Tel Aviv (Israel), 20/03/2020.- Medical crews of the Israeli Emergency Medical organization Magen David Adom demonstrate a test at the 'Check and go' complex for mass testing for coronavirus COVID-19 infection at the Hayarkon Park Parking Lot in Tel Aviv, Israel, 20 March 2020. According to Israeli media reports, the country's Mossad intelligence agency has brought 100,000 test kits to Israel in order to prevent the spread of the Coronavirus COVID-19. Citizens were instructed to stay in homes and only go out for urgent needs. EFE/EPA/ABIR SULTAN Coronavirus in Israel | ABIR SULTAN

Hoy hace una semana que estamos confinados en casa y parece que hubiese pasado un siglo. Lo peor no son los siete días que hemos sorteado, sino saber que nos quedan muchos más sin poder salir de nuestros hogares más que para lo justo.


Intento pensar en aquella vez en la que tuve que estar más de 15 noches sin salir, cuando me rompí el dedo gordo del pie con una botella de vino –del de cocinar, no seáis mal pensados– mientras cocinaba y en el dolor que me laceraba en tareas tan sencillas como ir al baño. No dejo de recrear los meses encerrada que pasé durmiendo en el sofá de un hospital con el miedo y con el dolor amortajándome por dentro, o la gripe que me tuvo en una ocasión dos semanas en cama cubierta de sudor y delirando.

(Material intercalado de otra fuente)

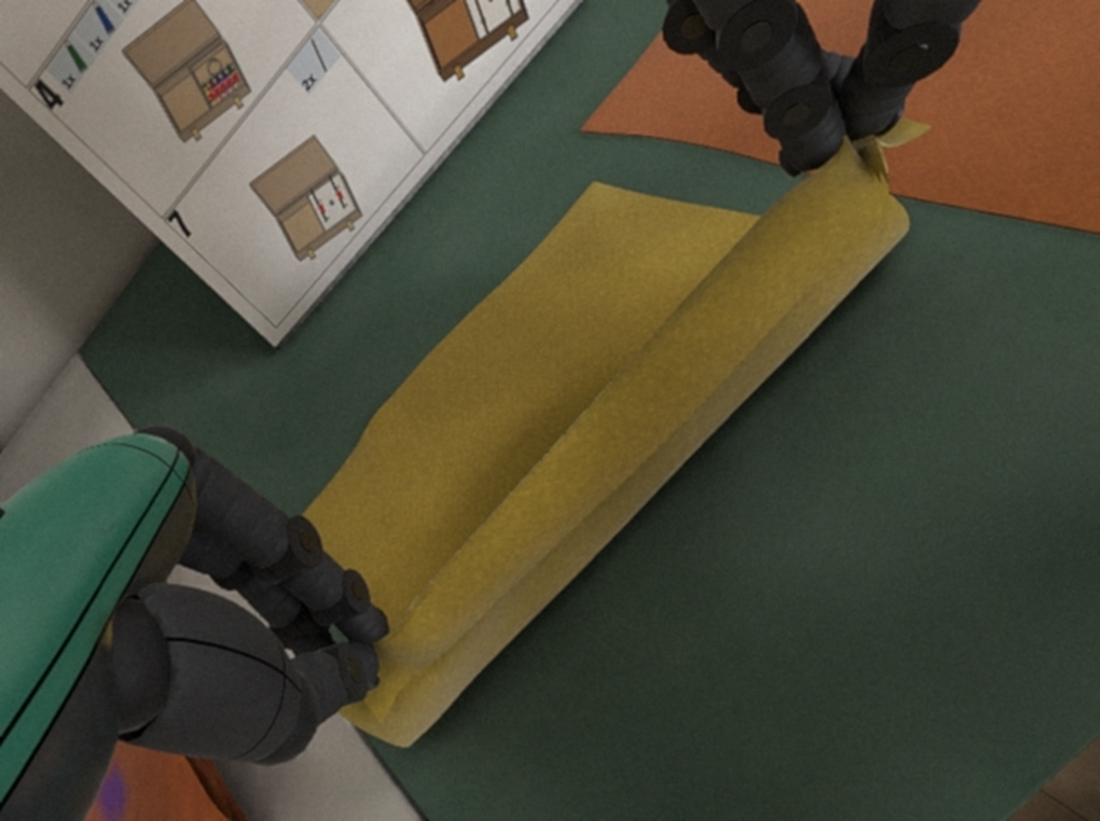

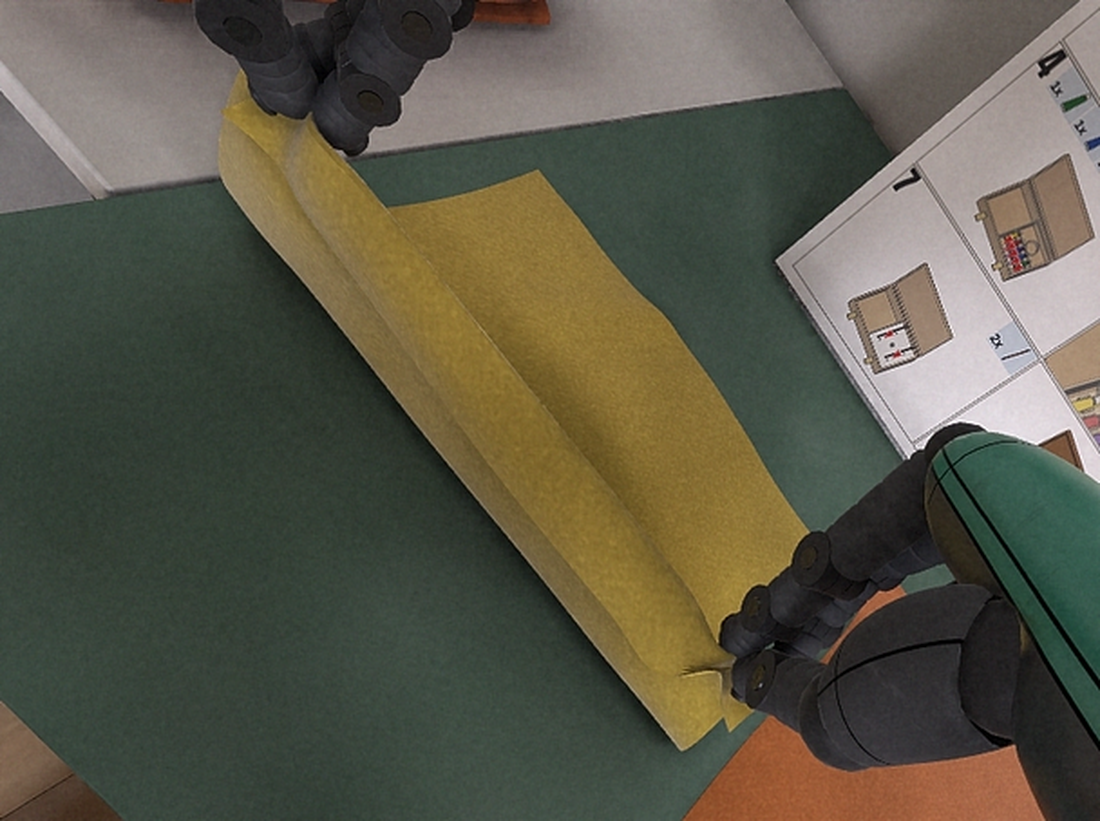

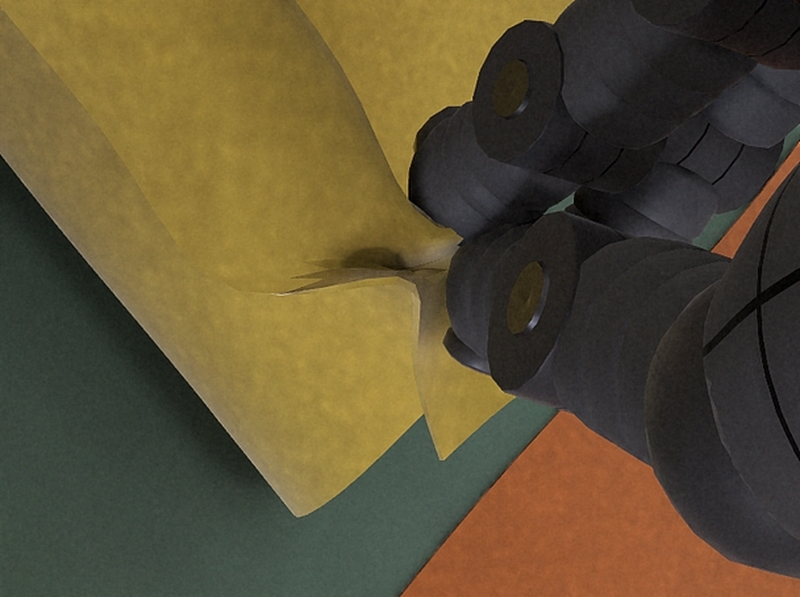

Intento evocar que hubo días peores para consolarme y para reñirme cuando se me llenan los ojos y me ahogan los gritos. Como dice Marta, mi socia, amiga y psicóloga, que es todo lo que se necesita si estás tan loco como para montar una empresa, somos como montañas rusas y el vértigo nos nubla a ratitos la mirada para, acto seguido, hacernos soltar una carcajada vestida de humor negro. Menos mal que hablo con ella todos los días y que este desierto en el que se está convirtiendo nuestro mundo tiene oasis como ella.
Lo lamento mucho, pero me cuesta muchísimo estar positiva. Hago todo lo que puedo para espantar el miedo, ya sea cantando, cocinando o, la mayor parte del día, trabajando y escribiendo para otros, pero cada vez que se cuela un informativo en mi salón no puedo evitar caer presa del llanto. Es horrible lo que estamos viviendo, tan duro, tan inhumano y confuso. Ancianos encerrados en residencias; sanitarios desconsolados porque no pueden hacer nada y temen dejar de ser de ayuda cuando el bicho se les meta dentro, ante la ausencia de medidas de protección; familias encerradas en habitaciones; médicos que tienen que decidir en urgencias a quién salvar a quién no; cajeras que nos dan de comer con el pánico dibujado en los ojos; repartidores que nos dejan los pedidos en el ascensor para no vernos, para que no nos miremos ambos y nos reconozcamos vulnerables, y niños que se están haciendo mayores a golpe de estado de alarma.
Entre tanto desconcierto, entre tanto desatino, una amiga me ha contado que su hermana ha dado negativo en las pruebas del coronavirus y no saben el soplo de aire fresco que ha supuesto recibir una buena noticia. Ellas, que han estado semanas separadas, en las que le ha tocado vivir dos encierros: el de Italia, donde ha pasado la cuarentena, y el de Ibiza, donde nada más volver tuvo que hacinarse en una habitación en la que no cabían los abrazos. Estos días, las dos se han escrito por teléfono a pesar de compartir pared con pared. Todos los besos que tenían guardados, todas las lágrimas con las que querían bañarse juntas, esa copa de vino que necesitaban tomarse, sin palabras, sentadas en su sofá de toda la vida, han tenido que esperar demasiado. Pero ella es el milagro del día, porque la prueba ha salido negativa.


Me las imagino fundidas en una durante minutos, riéndose, llorando y saltando. Ahora están divulgando una lista de canciones positivas con muchos artistas de Ibiza para que las cantemos todos los días a las ocho, cuando salgamos a aplaudir para espantar fantasmas y ovacionar a nuestros nuevos héroes cotidianos.


Puede que en este instante estén brindando o es probable que estén compartiendo en silencio un rato de lectura, unas palomitas o una serie de Netflix. No me quiero colar en sus rutinas ni en sus vidas; solo me alegro tanto de ser su espectadora al otro lado del teléfono que necesitaba dedicarles esta bitácora para decirles que su final feliz es también el nuestro.


Gracias, porque este fin de semana mi piso es más grande que todas las cárceles juntas.
Estos días la libertad y la esperanza se pasearán a ratitos por nuestros hogares para recordarnos que lo peor está por llegar, pero que tenemos que seguir cosiendo historias bonitas para cambiar el mundo y hacer que las palabras oscuras, como «negativo», puedan parecernos terriblemente hermosas.